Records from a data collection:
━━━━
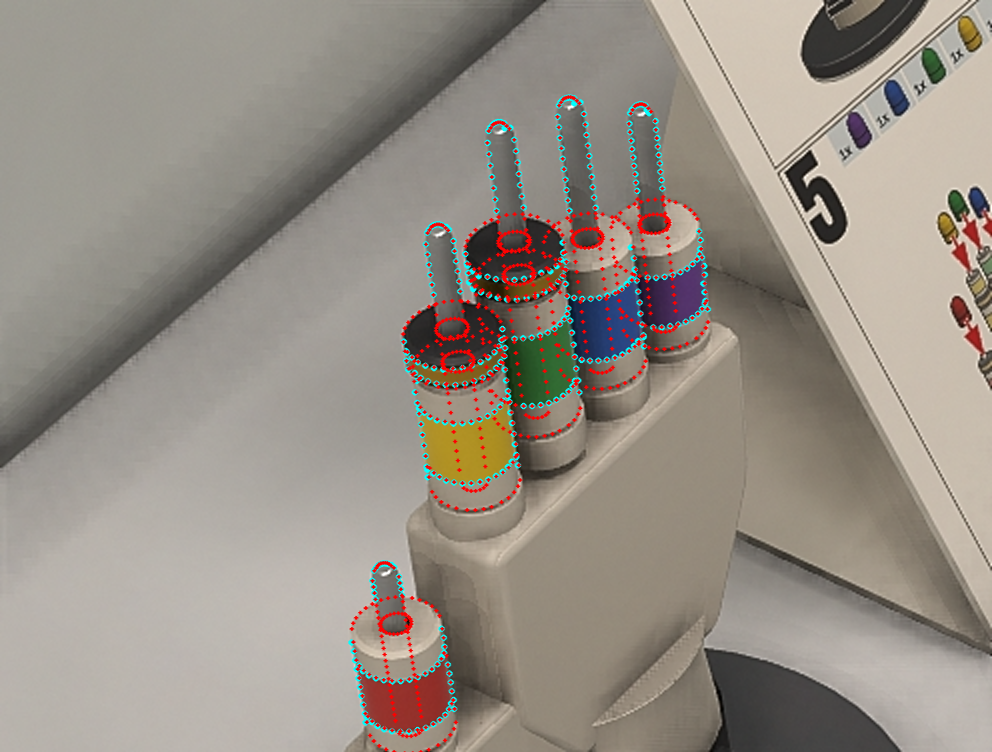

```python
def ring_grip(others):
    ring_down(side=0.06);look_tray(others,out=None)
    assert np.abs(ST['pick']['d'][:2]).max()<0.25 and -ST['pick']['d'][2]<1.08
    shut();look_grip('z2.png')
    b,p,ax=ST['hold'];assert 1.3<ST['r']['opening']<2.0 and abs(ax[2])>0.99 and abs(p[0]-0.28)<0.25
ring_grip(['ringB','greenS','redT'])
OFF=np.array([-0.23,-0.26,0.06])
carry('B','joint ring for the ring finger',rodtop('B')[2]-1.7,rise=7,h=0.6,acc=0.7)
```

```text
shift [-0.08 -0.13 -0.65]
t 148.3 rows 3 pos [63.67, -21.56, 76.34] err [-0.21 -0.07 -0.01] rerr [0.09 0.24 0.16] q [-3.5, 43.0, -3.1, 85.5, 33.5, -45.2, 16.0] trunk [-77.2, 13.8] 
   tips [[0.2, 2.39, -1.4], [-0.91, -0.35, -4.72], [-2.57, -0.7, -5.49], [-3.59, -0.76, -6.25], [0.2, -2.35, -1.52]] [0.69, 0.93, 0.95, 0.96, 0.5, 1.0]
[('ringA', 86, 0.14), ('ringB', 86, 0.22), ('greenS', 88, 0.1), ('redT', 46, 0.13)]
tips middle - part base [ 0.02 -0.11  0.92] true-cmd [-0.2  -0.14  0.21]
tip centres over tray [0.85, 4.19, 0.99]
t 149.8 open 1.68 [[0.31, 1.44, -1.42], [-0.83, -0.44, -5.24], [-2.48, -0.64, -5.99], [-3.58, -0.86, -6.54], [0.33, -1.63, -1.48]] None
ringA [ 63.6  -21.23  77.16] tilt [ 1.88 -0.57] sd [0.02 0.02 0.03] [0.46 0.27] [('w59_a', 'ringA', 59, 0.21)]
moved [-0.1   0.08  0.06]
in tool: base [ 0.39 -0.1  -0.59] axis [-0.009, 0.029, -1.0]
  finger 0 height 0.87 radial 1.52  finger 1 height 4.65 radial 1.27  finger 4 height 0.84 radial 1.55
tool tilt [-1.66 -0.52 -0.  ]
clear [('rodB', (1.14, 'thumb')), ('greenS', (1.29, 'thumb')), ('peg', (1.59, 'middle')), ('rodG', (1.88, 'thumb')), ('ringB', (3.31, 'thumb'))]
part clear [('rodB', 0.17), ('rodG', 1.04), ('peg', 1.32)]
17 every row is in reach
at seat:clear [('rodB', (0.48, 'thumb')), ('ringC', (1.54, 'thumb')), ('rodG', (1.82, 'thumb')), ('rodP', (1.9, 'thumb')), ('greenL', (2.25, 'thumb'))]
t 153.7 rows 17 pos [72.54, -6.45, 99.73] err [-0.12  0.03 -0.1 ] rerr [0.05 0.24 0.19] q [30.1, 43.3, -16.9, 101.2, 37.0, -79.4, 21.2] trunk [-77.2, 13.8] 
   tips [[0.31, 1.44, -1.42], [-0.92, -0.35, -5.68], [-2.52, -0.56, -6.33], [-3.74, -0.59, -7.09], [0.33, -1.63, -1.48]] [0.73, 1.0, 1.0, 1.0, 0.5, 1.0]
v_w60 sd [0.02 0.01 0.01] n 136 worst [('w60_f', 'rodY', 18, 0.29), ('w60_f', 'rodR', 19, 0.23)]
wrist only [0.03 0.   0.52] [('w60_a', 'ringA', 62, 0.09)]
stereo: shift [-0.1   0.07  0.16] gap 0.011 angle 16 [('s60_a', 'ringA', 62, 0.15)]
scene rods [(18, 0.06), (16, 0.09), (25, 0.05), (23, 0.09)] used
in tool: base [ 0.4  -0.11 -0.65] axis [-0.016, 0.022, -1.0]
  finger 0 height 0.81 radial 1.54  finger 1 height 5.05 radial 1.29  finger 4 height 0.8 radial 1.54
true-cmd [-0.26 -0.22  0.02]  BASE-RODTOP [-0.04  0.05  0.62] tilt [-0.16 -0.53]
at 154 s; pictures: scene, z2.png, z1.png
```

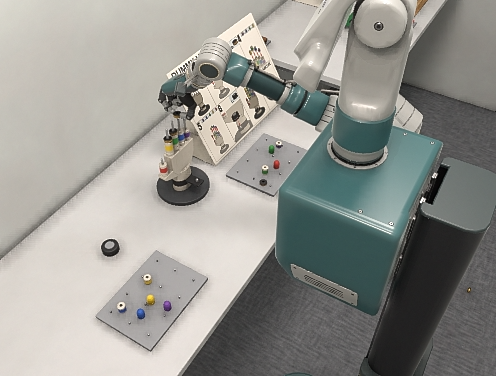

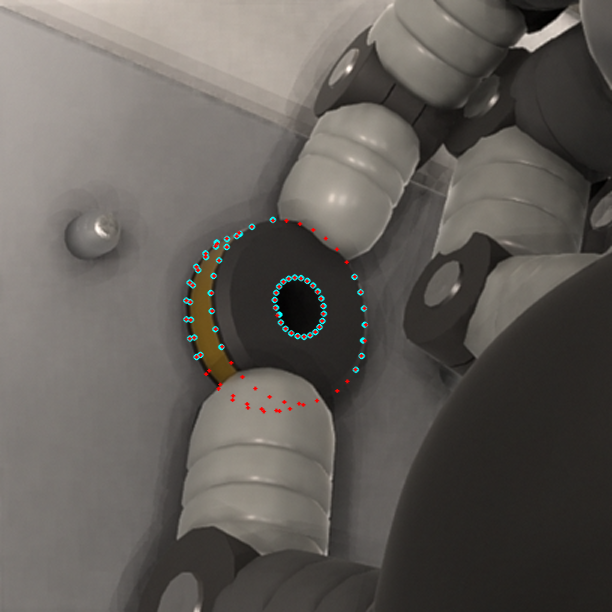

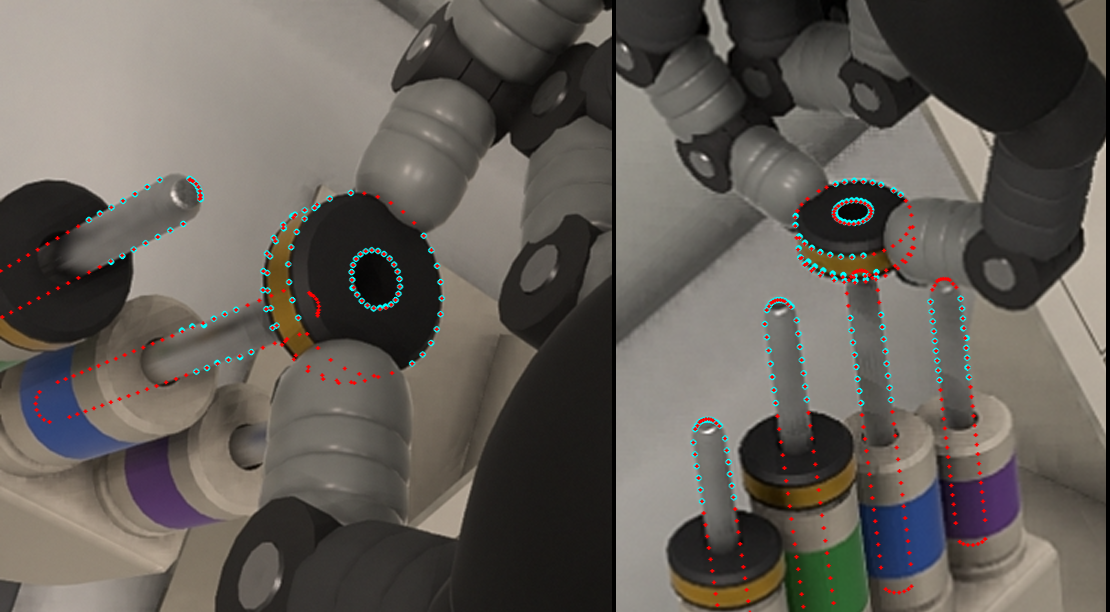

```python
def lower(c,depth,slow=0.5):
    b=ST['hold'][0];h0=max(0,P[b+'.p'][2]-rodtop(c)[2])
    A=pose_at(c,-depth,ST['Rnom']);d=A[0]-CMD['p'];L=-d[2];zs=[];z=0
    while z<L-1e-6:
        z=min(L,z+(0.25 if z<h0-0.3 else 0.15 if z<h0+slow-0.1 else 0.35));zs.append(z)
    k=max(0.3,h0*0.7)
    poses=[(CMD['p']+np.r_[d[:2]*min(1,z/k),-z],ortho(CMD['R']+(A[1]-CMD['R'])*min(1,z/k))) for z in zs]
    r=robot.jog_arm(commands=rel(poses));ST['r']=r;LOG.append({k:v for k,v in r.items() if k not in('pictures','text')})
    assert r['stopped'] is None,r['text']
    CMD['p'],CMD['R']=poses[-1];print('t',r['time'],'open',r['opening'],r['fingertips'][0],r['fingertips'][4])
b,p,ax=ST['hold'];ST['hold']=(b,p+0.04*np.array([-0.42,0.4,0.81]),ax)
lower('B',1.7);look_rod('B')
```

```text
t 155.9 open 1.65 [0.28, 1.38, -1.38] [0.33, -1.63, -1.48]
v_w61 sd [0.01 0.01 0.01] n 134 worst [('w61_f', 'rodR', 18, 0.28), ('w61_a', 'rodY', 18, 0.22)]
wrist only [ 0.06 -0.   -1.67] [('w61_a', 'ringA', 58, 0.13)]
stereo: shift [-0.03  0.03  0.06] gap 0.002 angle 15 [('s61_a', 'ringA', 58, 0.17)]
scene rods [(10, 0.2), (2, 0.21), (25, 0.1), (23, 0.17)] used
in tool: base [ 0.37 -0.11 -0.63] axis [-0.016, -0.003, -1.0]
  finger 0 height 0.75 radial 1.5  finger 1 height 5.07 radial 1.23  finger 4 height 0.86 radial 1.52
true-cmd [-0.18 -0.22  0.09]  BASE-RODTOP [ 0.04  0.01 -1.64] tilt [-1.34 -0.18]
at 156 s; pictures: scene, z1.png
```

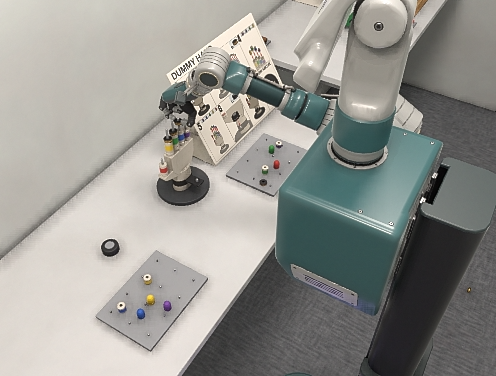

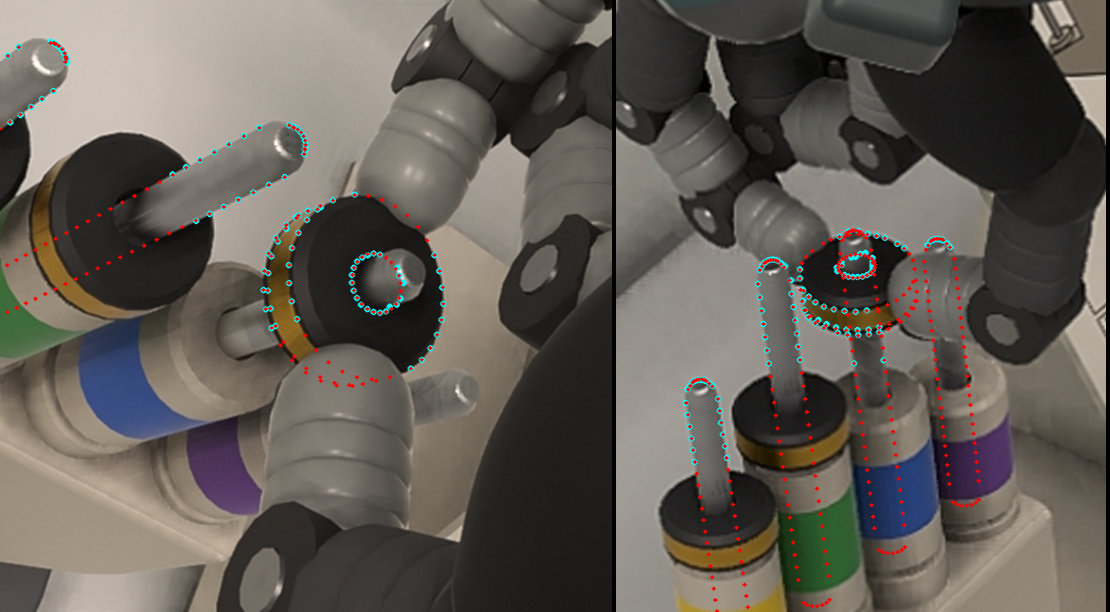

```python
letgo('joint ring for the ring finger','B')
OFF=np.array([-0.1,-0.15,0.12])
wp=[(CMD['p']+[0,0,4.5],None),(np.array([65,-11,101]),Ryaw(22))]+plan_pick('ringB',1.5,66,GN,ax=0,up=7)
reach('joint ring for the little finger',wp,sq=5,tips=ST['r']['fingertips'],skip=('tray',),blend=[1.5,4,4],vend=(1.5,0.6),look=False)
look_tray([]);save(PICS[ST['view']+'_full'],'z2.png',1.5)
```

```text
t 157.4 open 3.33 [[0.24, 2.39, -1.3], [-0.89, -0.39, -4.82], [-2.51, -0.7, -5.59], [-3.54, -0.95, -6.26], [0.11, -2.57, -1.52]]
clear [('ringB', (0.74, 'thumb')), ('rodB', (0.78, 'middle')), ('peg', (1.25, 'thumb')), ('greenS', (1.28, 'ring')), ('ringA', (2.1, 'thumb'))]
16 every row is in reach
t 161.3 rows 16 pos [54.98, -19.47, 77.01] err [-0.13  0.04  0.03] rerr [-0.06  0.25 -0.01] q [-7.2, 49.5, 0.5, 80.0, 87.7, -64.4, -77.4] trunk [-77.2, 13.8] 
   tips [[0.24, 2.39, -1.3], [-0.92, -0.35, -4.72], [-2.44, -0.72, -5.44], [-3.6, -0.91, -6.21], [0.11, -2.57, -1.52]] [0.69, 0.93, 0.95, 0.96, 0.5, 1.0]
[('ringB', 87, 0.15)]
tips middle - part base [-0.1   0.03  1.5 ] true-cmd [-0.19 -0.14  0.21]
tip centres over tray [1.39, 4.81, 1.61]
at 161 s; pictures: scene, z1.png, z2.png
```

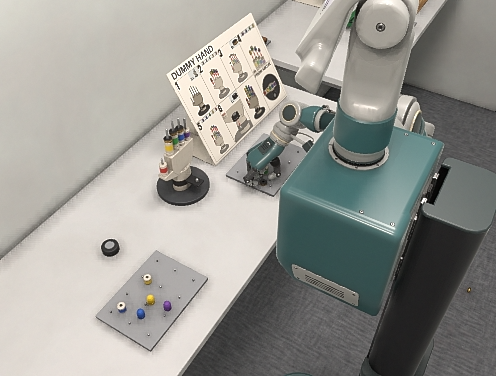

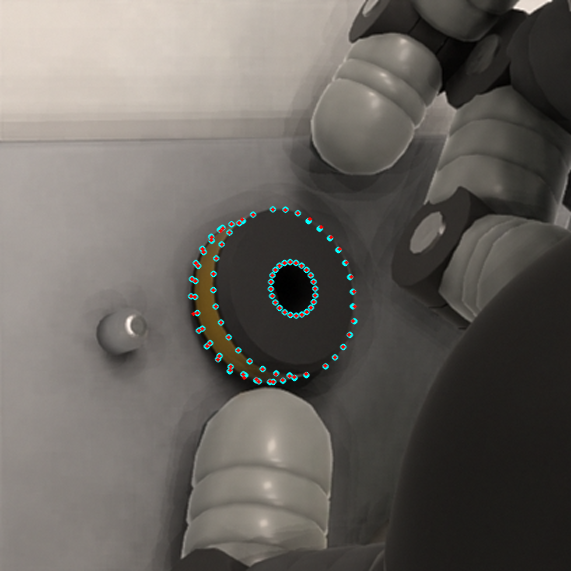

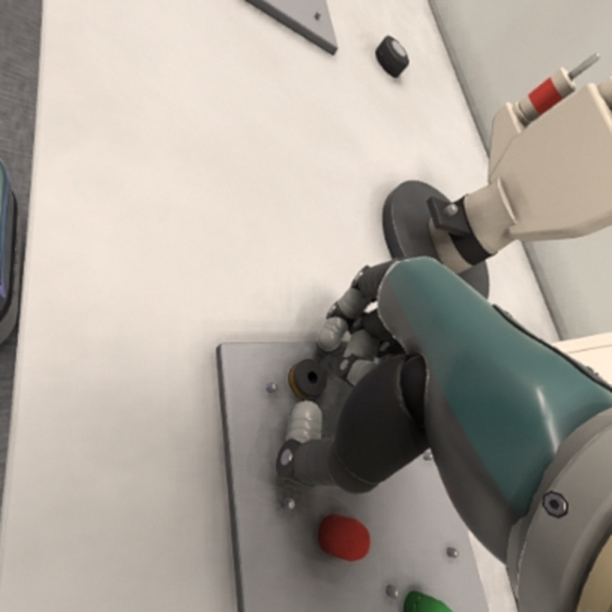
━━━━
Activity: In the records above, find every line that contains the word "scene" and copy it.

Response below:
scene rods [(18, 0.06), (16, 0.09), (25, 0.05), (23, 0.09)] used
at 154 s; pictures: scene, z2.png, z1.png
scene rods [(10, 0.2), (2, 0.21), (25, 0.1), (23, 0.17)] used
at 156 s; pictures: scene, z1.png
at 161 s; pictures: scene, z1.png, z2.png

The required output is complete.